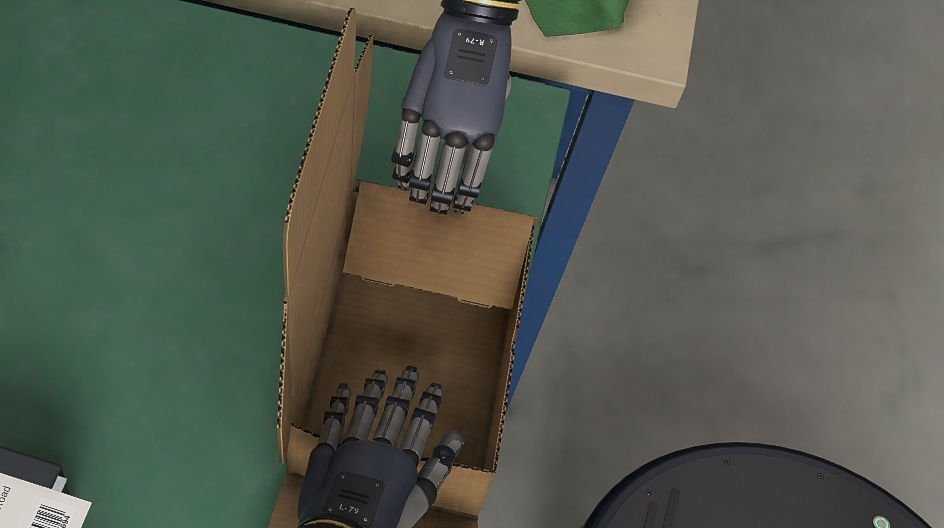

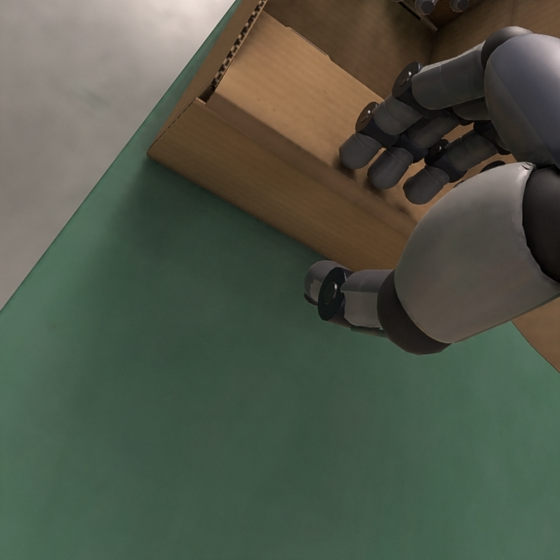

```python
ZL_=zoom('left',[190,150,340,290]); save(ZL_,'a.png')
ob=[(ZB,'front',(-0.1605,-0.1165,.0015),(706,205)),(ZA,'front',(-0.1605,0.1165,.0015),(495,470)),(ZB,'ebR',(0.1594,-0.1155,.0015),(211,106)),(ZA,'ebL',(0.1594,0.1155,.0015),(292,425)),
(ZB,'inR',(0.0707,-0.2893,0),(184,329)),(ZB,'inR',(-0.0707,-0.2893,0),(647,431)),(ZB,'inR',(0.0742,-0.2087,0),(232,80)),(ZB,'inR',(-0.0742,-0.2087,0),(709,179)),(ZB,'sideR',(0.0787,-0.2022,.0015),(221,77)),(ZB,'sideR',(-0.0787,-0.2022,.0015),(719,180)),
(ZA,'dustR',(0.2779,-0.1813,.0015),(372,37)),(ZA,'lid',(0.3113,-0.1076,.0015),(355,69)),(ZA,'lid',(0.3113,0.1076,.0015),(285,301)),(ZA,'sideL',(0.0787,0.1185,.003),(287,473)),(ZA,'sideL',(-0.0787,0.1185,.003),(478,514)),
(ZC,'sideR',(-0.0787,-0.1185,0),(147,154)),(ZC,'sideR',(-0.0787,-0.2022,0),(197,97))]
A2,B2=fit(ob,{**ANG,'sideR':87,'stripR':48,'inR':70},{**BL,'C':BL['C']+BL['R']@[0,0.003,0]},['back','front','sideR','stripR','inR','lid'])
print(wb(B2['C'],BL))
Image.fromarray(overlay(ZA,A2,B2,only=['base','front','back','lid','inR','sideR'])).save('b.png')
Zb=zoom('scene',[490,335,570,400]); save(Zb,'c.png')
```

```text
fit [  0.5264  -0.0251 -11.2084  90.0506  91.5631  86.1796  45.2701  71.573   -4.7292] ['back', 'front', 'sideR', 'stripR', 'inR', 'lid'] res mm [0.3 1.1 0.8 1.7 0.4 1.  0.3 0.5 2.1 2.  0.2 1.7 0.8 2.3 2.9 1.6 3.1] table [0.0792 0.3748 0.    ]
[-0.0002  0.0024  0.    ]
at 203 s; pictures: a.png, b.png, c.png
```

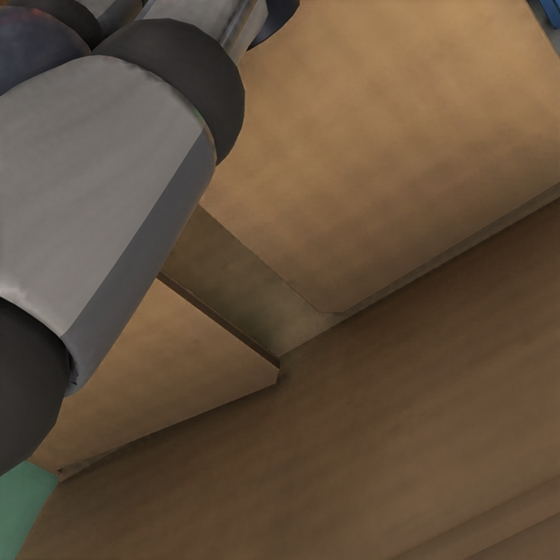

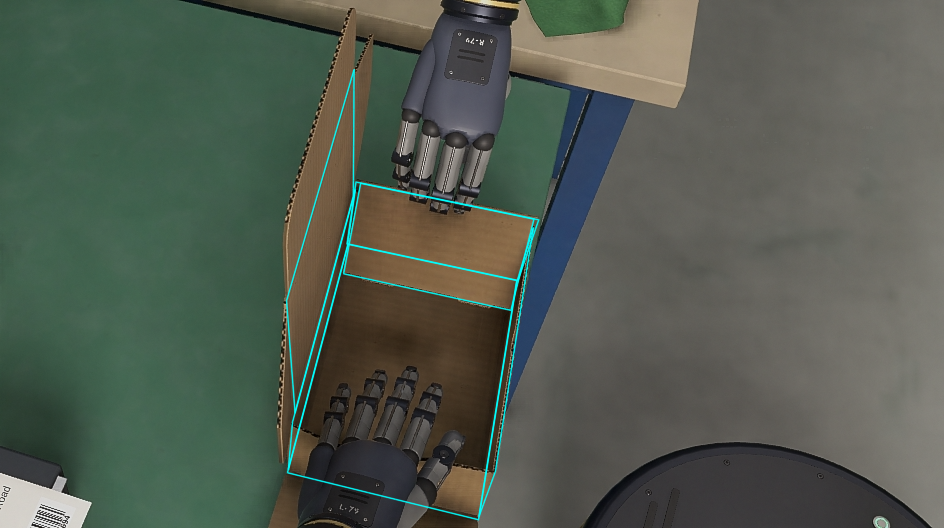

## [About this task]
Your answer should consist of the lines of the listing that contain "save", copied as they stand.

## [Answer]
ZL_=zoom('left',[190,150,340,290]); save(ZL_,'a.png')
Image.fromarray(overlay(ZA,A2,B2,only=['base','front','back','lid','inR','sideR'])).save('b.png')
Zb=zoom('scene',[490,335,570,400]); save(Zb,'c.png')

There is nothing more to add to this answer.